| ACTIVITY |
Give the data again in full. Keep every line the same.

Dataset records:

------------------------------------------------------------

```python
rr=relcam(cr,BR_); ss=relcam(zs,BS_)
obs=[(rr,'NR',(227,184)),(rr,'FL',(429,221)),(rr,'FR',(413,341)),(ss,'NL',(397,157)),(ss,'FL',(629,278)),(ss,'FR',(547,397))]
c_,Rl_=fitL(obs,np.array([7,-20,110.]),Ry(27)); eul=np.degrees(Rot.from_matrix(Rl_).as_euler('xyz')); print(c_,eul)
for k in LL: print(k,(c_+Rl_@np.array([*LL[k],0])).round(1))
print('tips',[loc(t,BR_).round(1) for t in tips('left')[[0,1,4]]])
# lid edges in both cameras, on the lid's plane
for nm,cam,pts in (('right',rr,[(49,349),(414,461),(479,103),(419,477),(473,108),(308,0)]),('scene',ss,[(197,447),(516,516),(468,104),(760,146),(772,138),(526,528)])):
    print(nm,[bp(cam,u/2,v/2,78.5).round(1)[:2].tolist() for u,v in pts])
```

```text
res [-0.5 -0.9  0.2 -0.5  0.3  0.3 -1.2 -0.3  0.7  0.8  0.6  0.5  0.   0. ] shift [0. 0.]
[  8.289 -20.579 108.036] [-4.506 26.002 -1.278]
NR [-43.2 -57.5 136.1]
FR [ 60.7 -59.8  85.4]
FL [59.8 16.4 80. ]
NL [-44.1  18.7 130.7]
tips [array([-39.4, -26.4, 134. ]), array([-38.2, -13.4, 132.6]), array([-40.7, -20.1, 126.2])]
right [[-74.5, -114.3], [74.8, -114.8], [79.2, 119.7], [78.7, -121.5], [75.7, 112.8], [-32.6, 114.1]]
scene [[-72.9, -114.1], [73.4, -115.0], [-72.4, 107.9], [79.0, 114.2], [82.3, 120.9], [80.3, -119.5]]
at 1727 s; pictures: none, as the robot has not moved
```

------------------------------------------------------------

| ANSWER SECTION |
```python
rr=relcam(cr,BR_); ss=relcam(zs,BS_)
obs=[(rr,'NR',(227,184)),(rr,'FL',(429,221)),(rr,'FR',(413,341)),(ss,'NL',(397,157)),(ss,'FL',(629,278)),(ss,'FR',(547,397))]
c_,Rl_=fitL(obs,np.array([7,-20,110.]),Ry(27)); eul=np.degrees(Rot.from_matrix(Rl_).as_euler('xyz')); print(c_,eul)
for k in LL: print(k,(c_+Rl_@np.array([*LL[k],0])).round(1))
print('tips',[loc(t,BR_).round(1) for t in tips('left')[[0,1,4]]])
# lid edges in both cameras, on the lid's plane
for nm,cam,pts in (('right',rr,[(49,349),(414,461),(479,103),(419,477),(473,108),(308,0)]),('scene',ss,[(197,447),(516,516),(468,104),(760,146),(772,138),(526,528)])):
    print(nm,[bp(cam,u/2,v/2,78.5).round(1)[:2].tolist() for u,v in pts])
```

```text
res [-0.5 -0.9  0.2 -0.5  0.3  0.3 -1.2 -0.3  0.7  0.8  0.6  0.5  0.   0. ] shift [0. 0.]
[  8.289 -20.579 108.036] [-4.506 26.002 -1.278]
NR [-43.2 -57.5 136.1]
FR [ 60.7 -59.8  85.4]
FL [59.8 16.4 80. ]
NL [-44.1  18.7 130.7]
tips [array([-39.4, -26.4, 134. ]), array([-38.2, -13.4, 132.6]), array([-40.7, -20.1, 126.2])]
right [[-74.5, -114.3], [74.8, -114.8], [79.2, 119.7], [78.7, -121.5], [75.7, 112.8], [-32.6, 114.1]]
scene [[-72.9, -114.1], [73.4, -115.0], [-72.4, 107.9], [79.0, 114.2], [82.3, 120.9], [80.3, -119.5]]
at 1727 s; pictures: none, as the robot has not moved
```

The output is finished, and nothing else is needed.